I respectfully dissent.

. The record reflects that Illinois Central possessed information in 2004 that seriously inculpated either Guy's and Brock’s clients or Guy and Brock themselves in fraudulent conduct directed towards Illinois Central. First, Illinois Central learned in early 2004 that Turner, Harried, and another Eakins plaintiff, Fred Tyler, had all failed to disclose their prior participation in the Cosey litigation. Second, in June 2004, Illinois Central informed the Mississippi court that it had concerns about "systemic problems” regarding disclosures (or lack thereof) made by the Eakins plaintiffs. Third, despite Guy’s and Brock’s March 29, 2004 agreement to provide Illinois Central with their procedures for ensuring that their clients reported accurate information, Guy and Brock never delivered said procedures. Fourth, Guy and Brock prematurely terminated Illinois Central’s August 27, 2004 deposition of Tyler before Illinois Central could inquire about Tyler’s non-disclosure of his connection to Cosey. The foregoing facts, taken collectively, demonstrate that Illinois Central was on notice in 2004 that a cause of action potentially existed against Guy and Brock. See also Spann, 987 So.2d at 450 (“The would-be plaintiff need not have become absolutely certain that he had a cause of action; he need merely be on notice — or should be — that he should carefully investigate the materials that suggest that a cause of action probably or potentially exists.” (quoting First Trust Nat’l Ass’n v. First Nat'l Bank of Commerce, 220 F.3d 331, 336-37 (5th Cir.2000))). Even the majority opinion observes: ”[a]rguably, Guy and Brock’s failure to supply the promised letter describing their procedures and their refusal to allow Illinois Central’s attorneys to complete Tyler’s deposition should have raised suspicion that Guy and Brock were concealing wrongdoing.”

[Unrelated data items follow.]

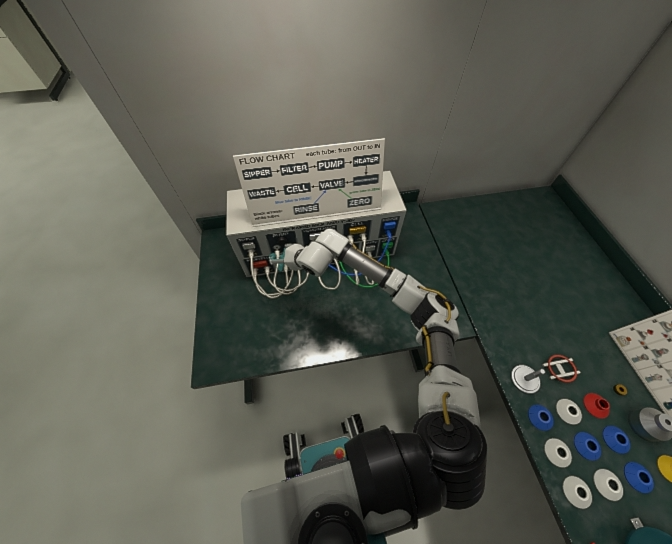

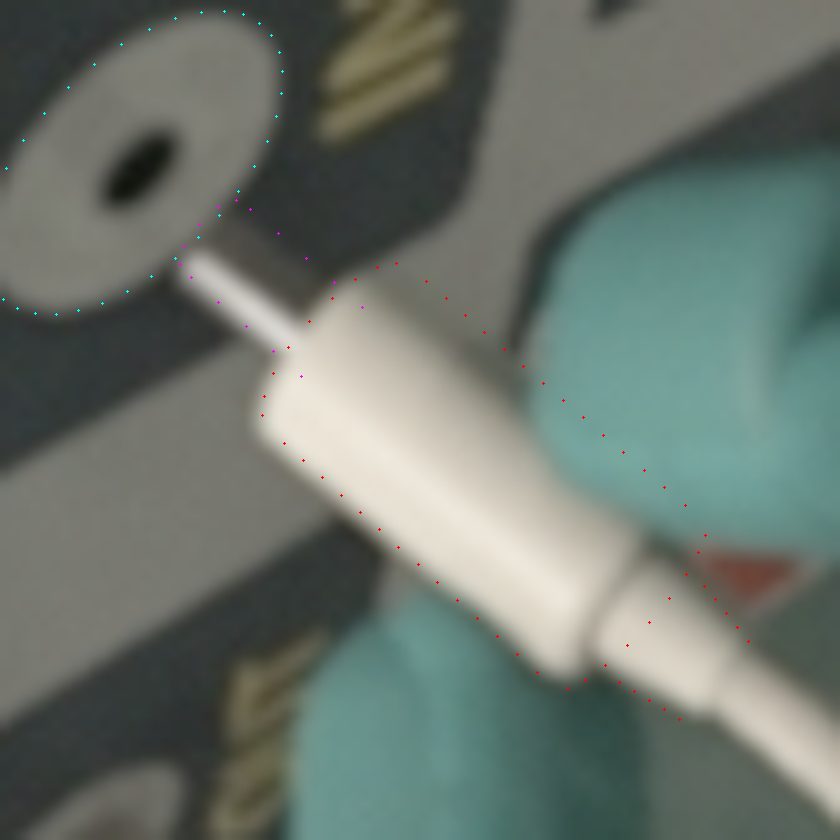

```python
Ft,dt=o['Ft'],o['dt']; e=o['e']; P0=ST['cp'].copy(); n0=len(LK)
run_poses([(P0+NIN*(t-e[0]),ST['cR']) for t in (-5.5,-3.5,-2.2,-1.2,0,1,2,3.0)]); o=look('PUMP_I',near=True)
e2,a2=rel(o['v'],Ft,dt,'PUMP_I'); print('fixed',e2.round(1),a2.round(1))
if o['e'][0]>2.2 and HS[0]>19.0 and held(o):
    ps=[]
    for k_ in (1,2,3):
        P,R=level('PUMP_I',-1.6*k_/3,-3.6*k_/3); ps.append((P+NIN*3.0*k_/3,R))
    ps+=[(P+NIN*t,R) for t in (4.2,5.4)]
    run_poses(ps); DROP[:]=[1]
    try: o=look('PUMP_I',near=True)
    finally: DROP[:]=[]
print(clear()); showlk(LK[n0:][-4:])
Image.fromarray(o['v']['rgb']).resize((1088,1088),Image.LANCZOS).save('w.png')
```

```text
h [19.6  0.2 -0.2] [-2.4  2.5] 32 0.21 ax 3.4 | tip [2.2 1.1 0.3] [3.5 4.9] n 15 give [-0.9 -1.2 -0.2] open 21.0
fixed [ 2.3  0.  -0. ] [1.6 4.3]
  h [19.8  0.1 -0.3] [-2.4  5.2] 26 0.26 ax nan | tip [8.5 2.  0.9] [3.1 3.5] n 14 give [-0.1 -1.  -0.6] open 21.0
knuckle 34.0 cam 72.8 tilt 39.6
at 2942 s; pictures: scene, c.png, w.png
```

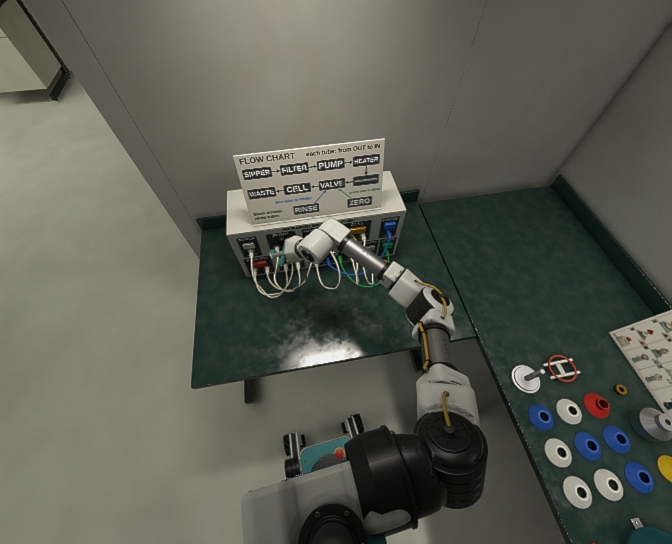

. Assuming Illinois Central truly did not suspect Guy and Brock of wrongdoing until it deposed Harried on May 15, 2007, as it alleges, Illinois Central’s subjective viewpoint is irrelevant for the purposes of our tolling inquiry. "The proper test is whether a reasonable person similarly situated would have discovered potential claims.” Whitaker v. Limeco Corp., 32 So.3d 429, 436 (Miss.2010) (citation and internal quotation marks omitted). Given the facts discussed in footnote 2, supra, Illinois Central’s failure to suspect Guy and Brock of wrongdoing in 2004 was objectively unreasonable.